Mereden does a quick check, but there’s nothing to be done for Gwenna’s busted nose or Lark’s ribs. They need a guild healer.

“I’m good,” Lark says. “Had worse in a bar fight.”

“I just want out,” Gwenna moans.

“We’re working on it.” Gwenna whimpers with distress at my reassurance, and I reach over and grab her hand, holding it tightly. “Kipp. What else do you have in your house? Anything we can use for light?”

He scrambles up to his shell again and digs into the side, squirming his way under a broken piece and tossing out a few more bits. There’s a bag full of stale cookies, a bundle of string, a handful of nuts, and one more tiny candle. We have no water to drink, very little food, and I’m trying hard not to think about how much rock could possibly be over us.

“Thank you,” I tell Kipp, and hand the cookies to Mereden and Gwenna, because they’re both looking shaky. “You two eat these.”

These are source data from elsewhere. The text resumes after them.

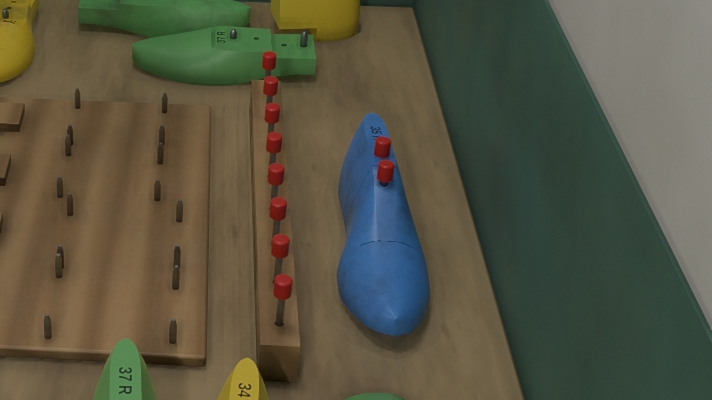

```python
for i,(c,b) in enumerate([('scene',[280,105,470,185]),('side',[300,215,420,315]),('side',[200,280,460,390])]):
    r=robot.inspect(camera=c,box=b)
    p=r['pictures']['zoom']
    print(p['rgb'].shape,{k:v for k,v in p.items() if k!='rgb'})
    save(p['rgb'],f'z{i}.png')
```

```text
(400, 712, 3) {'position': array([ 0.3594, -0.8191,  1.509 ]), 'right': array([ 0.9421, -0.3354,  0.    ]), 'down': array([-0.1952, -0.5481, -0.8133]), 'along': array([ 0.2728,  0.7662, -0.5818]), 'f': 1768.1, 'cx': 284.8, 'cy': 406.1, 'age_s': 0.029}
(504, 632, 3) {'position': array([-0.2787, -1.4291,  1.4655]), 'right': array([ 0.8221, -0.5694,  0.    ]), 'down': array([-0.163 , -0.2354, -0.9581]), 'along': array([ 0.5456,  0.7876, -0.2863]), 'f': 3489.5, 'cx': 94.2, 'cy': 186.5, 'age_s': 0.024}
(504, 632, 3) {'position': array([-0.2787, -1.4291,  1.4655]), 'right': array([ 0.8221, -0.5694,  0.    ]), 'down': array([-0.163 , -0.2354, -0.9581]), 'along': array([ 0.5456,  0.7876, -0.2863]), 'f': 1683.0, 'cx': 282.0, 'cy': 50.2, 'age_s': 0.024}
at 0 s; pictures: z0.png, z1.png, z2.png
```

I expect Lark to complain, but she doesn’t. Even clutching her ribs, she seems more settled than both Gwenna and Mereden, who look like they might fall apart at any moment.

I keep talking in order to seem like I have everything under control. “I think with the nuts and a bit of ripped fabric, we might be able to make a candle that will burn longer. In Prell, they used nut oil in their candles and that’s why it left greasy smears on a lot of the paint in the ruins—well, it isn’t important. The important thing is that we’re not going to run out of light, all right? We’ll figure something out.”

Lark nods. “Once I catch my breath I can try to see if any of the rocks are loose.”

“No, you stay where you are. Kipp, are there any cracks in the rocks that you can squeeze through?” I shift my weight, nearly hitting myhead on the oppressively low ceiling again. “If so, see if you can figure out the best way out. If not, just let me know. We’ve got options.”

“Options?” Gwenna lets out a hysterical bark of laughter. “What fucking options do we have? Die fast or die slow?”

“No,” I say firmly. “First of all, if we can’t find a solution out of the…rubble, then we wait here.” I don’t use the wordscave-inorburied aliveeven though it’s the first thing that comes to mind. Since Gwenna is still panicky, I decide to go further with my lies. “There was a team about thirty years ago that lived in the tunnels for a month before they were rescued. They ate moss and drank trickles of water that came in through the rock. We’ll be fine. People survive in the ruins all the time. We can wait for rescue.”